Borderline Cases Like Viruses And Gene Swapping
Some parts of biology do not fit neatly into the simple tree metaphor. Viruses, for instance, copy themselves only inside host cells. Many carry RNA instead of DNA. They likely arose multiple times from bits of cellular genomes that learned to move between hosts.
Because of this mixed history, some researchers describe viruses as a tangled forest of lineages. Many probably do not trace back to the same LUCA as cellular life. Yet even here, viral proteins and strategies echo the machinery of cells, since viruses depend on host systems for copying and protein building.
Another wrinkle comes from horizontal gene transfer, where genes jump sideways between lineages rather than passing strictly from parent to offspring. Bacteria exchange DNA through plasmids and other routes. Some genes in early eukaryotes came from bacteria through events such as the origin of mitochondria and chloroplasts.
Horizontal transfer adds web-like links across the tree of life, especially among microbes. Still, when scientists look at the deepest core of shared genes and the overall patterns of similarity, the signal of common ancestry remains strong.
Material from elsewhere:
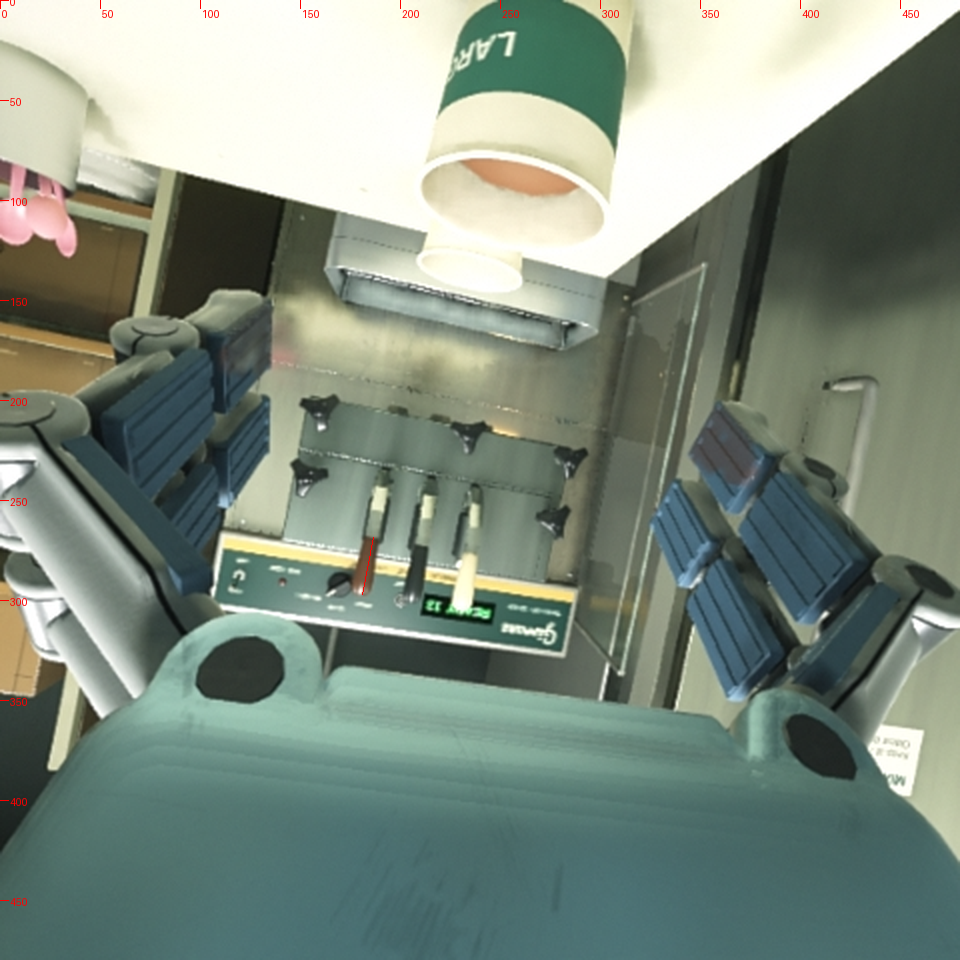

The tree gains a few vines and cross-branches but does not lose its trunk.
Why The Idea Of Common Ancestry Matters
The claim that all living things are related might sound like a distant, abstract idea. In practice, it shapes daily work in medicine, agriculture, conservation, and biotechnology.
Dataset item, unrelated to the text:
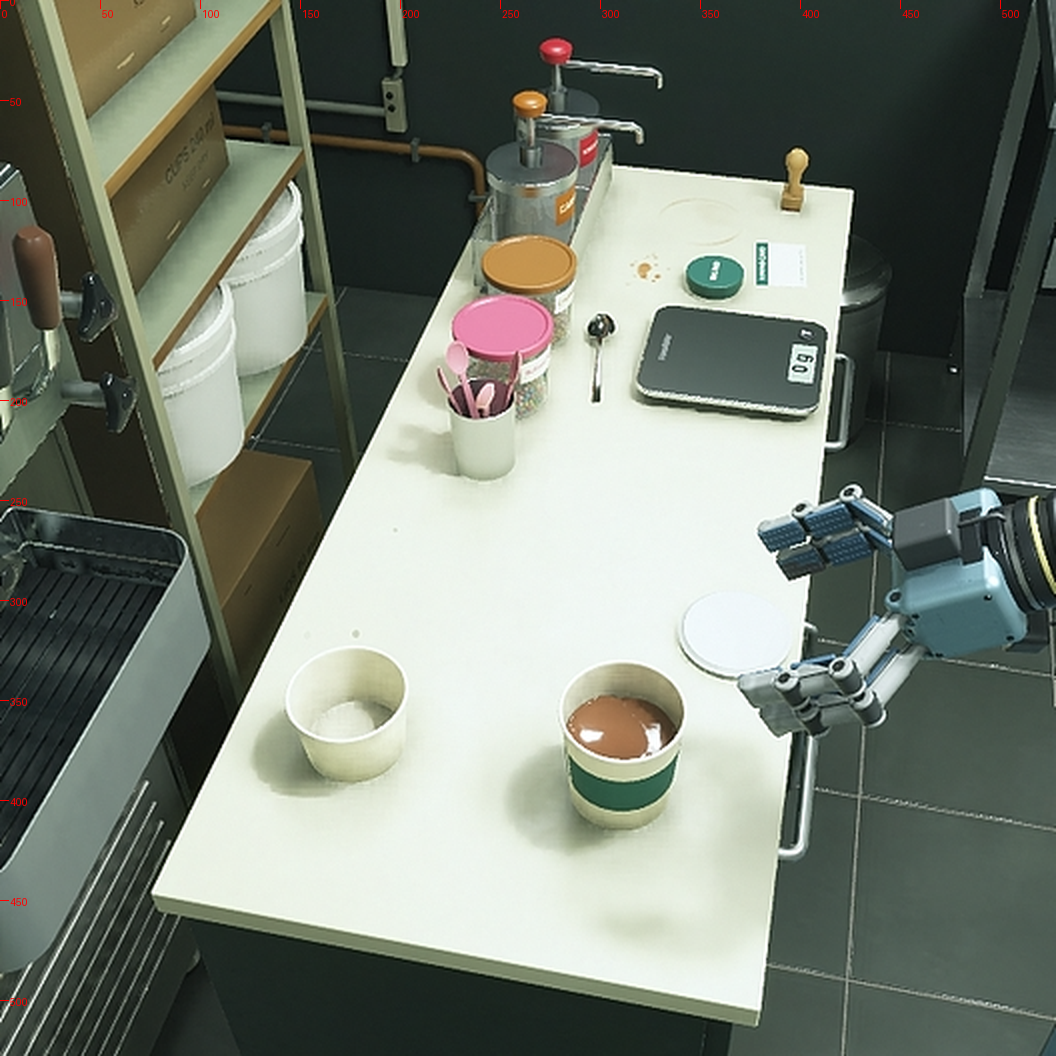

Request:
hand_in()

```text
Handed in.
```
Because bacteria and humans share common core genes, researchers can test a process in microbes and then apply lessons to human cells. Shared ancestry explains why a gene from a jellyfish can trigger glowing proteins in mouse cells, or why a yeast gene can stand in for a damaged human gene in lab tests.
In conservation, shared ancestry helps explain why wiping out a single branch of the tree of life removes not just one species but a unique history of traits and genetic options. In agriculture, breeders rely on related wild relatives of crops for traits such as disease resistance and drought tolerance, drawn from branches that split long ago but still share enough DNA to cross.
For many people, the thought that all living things are related also reshapes how they see forests, oceans, and soil. A bird on a branch, a microbe in the soil, and a person walking by differ in scale and behavior, yet all carry versions of the same molecular script, traced back to ancient cells that once floated in early seas.
So, Are All Living Things Related?
Taking all lines of evidence together, the answer is yes. DNA, the genetic code, core proteins, cell structures, and the fossil record all line up with a single deep history for cellular life. The last universal common ancestor sits near the base of that history, with lineages branching out into the diversity seen today.
New genomes and fossils may refine dates and details, and debates will continue about the exact shape of the earliest branches or the origins of viruses. Still, the broad picture has held up through decades of testing. Every cell that grows and divides on Earth today fits into one enormous family story, linked by shared molecules and a chain of ancestors stretching back billions of years.